Néanmoins, la gestion de l’urgence, aussi efficace soit-elle, ne peut plus suffire face à la colère d’un climat déréglé. Les experts ne cessent de souligner que la stratégie du gouvernement doit désormais s’élever et pivoter de manière radicale vers une doctrine d’anticipation à très long terme.

C’est précisément ici que l’Algérie devrait s’inspirer des modèles internationaux de résilience les plus éprouvés, à l’image des plans stratégiques adoptés en Chine. En l’espace de deux ou trois décennies, les Chinois ont érigé une véritable tradition de la prévention, une stratégie globale planifiée sur vingt à trente ans. Ce modèle rigoureux met en œuvre, de manière simultanée et complémentaire, la lutte structurelle contre les feux de forêt et la prévention lourde contre les inondations.

Les experts algériens ont plaidé pour une transposition de cette stratégie de long terme à l’Algérie et qui réclame une refonte totale de l’aménagement sylvicole et territorial. Les terres calcinées d’aujourd’hui sont les coulées de boue dévastatrices de demain, l’absence de racines rendant nos sols extrêmement vulnérables aux inondations torrentielles.

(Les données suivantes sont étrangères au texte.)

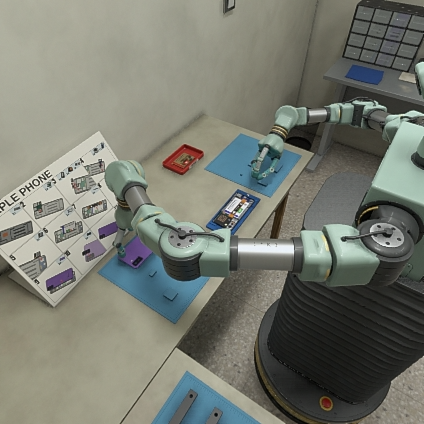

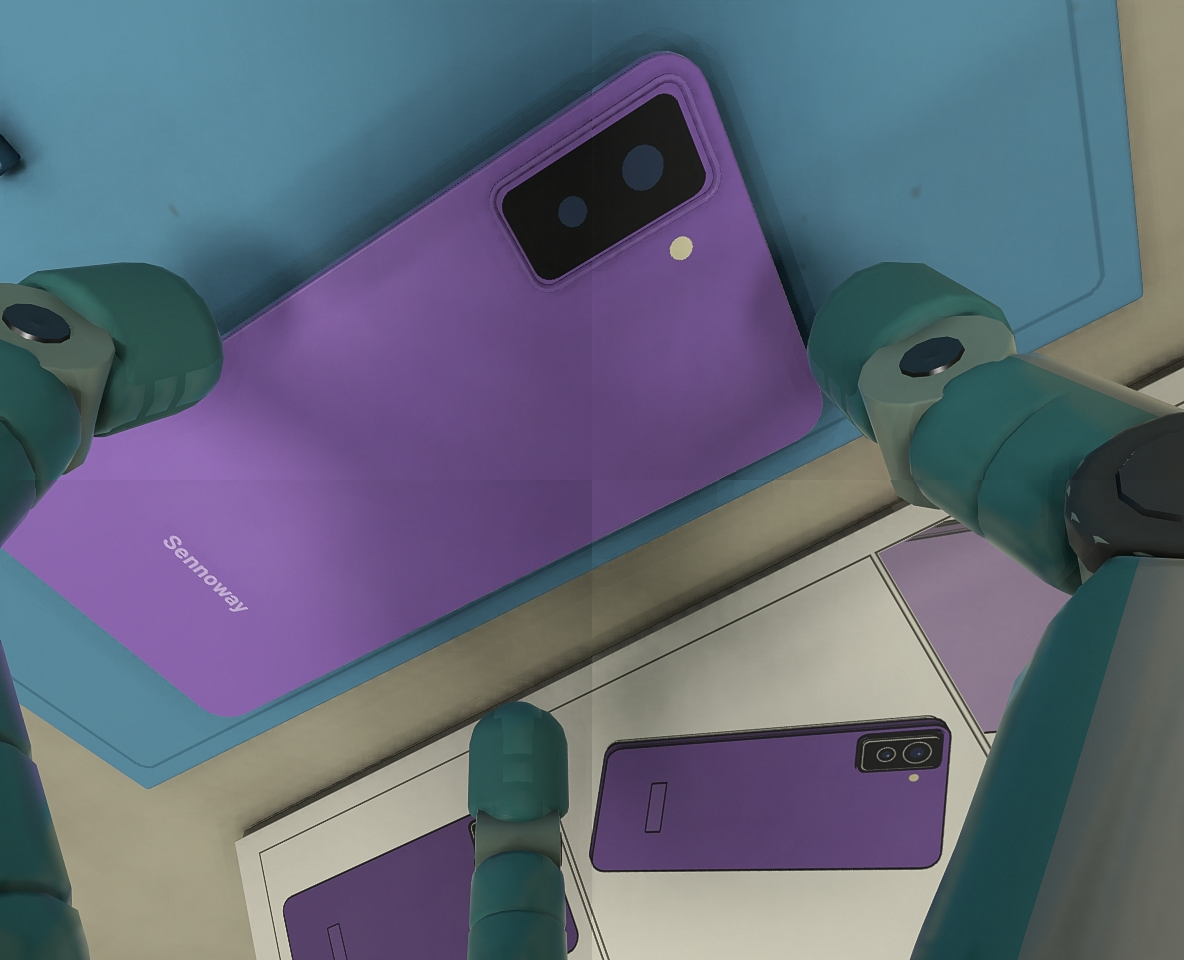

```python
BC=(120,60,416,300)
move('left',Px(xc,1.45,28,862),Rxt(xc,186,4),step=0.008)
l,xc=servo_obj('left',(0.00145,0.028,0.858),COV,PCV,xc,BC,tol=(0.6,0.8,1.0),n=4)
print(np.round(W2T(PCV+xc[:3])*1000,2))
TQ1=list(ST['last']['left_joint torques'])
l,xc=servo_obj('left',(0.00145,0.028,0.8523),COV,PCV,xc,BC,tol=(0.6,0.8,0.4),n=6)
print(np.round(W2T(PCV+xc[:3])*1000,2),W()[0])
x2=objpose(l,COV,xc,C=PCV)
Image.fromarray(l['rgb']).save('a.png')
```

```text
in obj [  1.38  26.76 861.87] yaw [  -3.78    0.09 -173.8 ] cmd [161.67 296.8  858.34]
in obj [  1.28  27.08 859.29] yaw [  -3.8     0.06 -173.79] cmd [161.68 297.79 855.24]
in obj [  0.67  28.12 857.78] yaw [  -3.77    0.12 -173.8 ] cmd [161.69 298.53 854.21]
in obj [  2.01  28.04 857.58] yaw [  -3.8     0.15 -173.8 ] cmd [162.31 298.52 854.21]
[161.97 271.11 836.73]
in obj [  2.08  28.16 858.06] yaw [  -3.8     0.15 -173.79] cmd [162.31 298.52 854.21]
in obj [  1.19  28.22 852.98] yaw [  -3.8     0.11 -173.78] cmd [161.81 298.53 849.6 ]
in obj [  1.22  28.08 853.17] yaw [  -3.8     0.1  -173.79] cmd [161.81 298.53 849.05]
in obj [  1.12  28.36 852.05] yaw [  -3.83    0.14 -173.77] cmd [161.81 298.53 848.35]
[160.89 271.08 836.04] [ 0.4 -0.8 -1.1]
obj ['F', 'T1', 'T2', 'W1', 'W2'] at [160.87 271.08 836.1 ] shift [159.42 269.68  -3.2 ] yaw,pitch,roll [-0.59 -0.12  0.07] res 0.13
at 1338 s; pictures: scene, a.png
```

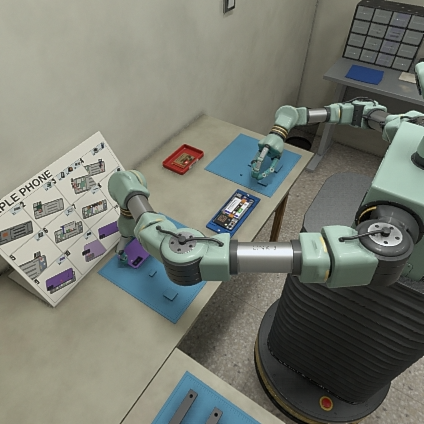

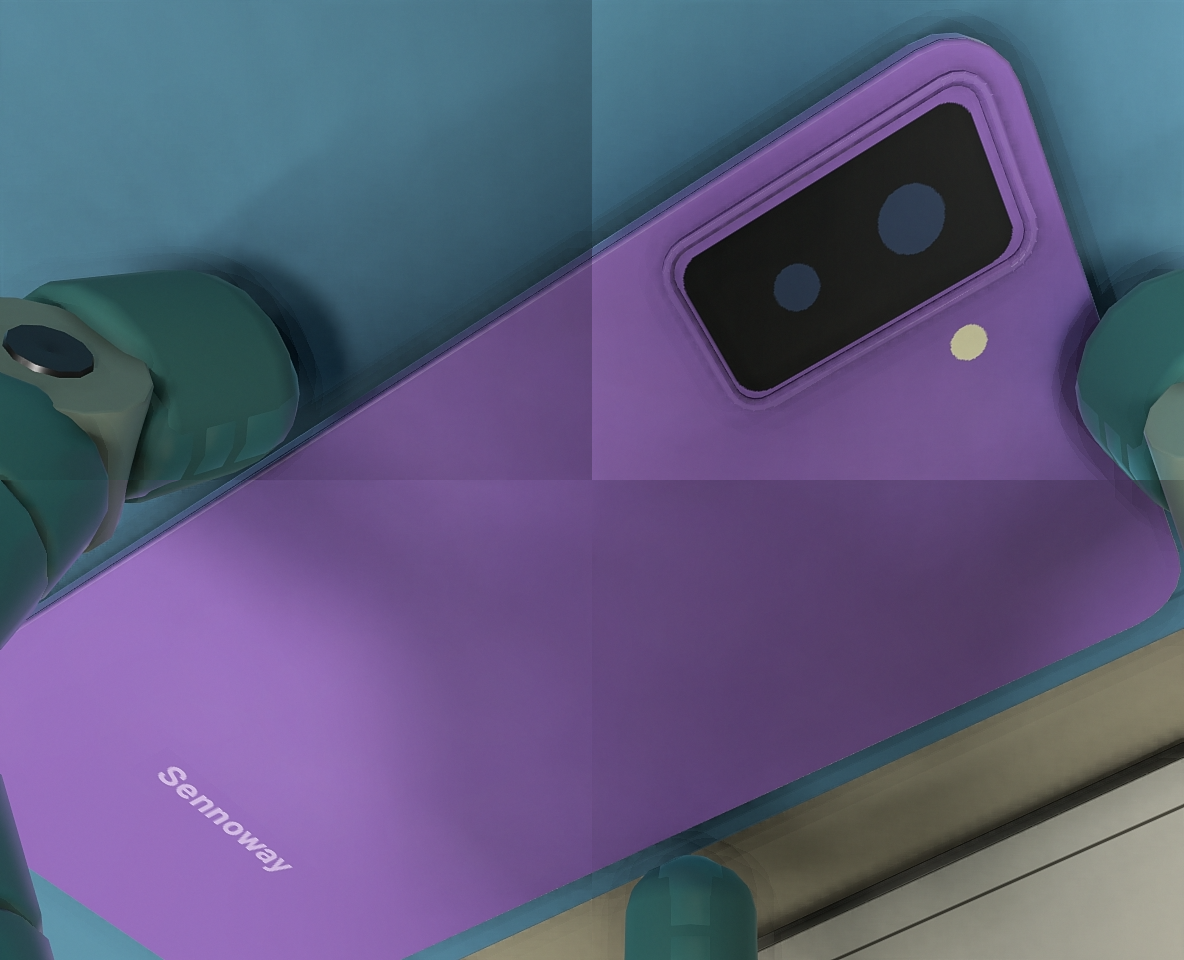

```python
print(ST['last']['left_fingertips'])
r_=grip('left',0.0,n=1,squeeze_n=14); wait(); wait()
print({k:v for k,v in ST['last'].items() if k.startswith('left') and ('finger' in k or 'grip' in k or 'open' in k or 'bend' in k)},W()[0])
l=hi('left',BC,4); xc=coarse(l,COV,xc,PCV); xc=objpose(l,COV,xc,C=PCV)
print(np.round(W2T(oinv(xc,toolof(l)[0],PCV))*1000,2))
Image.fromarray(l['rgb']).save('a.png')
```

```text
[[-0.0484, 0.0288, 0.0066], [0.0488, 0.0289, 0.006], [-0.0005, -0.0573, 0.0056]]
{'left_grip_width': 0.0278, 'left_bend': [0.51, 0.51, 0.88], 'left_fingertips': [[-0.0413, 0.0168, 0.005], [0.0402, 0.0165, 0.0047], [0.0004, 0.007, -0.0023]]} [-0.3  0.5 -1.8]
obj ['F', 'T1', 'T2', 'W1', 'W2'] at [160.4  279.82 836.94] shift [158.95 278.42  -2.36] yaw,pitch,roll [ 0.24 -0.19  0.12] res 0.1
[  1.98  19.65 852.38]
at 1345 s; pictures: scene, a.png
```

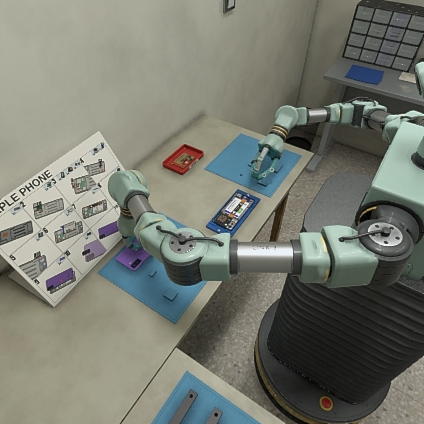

Il s’agit ainsi de créer et de financer des infrastructures pensées pour les prochaines générations. Les autorités ont déjà évoqué  l’ouverture systématique de vastes tranchées pare-feu entretenues tout au long de l’année, la création de bassins de rétention d’eau stratégiquement placés dans les massifs montagneux, le développement de forêts composées d’essences moins inflammables, et le recours massif aux technologies satellitaires pour une surveillance ininterrompue.

En définitive, honorer dignement la mémoire de la centaine de martyrs tragiquement disparus à Jijel exige bien plus que des discours commémoratifs. Cela exige de bâtir une nation véritablement résiliente, armée par la science, préparée par une planification rigoureuse s’étalant sur plusieurs décennies, et unie par une conscience citoyenne et écologique irréprochable. C’est à ce prix, grâce à cette anticipation de tous les instants, que nos magnifiques montagnes retrouveront non seulement leur splendeur et leur verdure d’antan, mais qu’elles redeviendront pour l’éternité le refuge sûr, vivant et paisible qu’elles n’auraient jamais dû cesser d’être.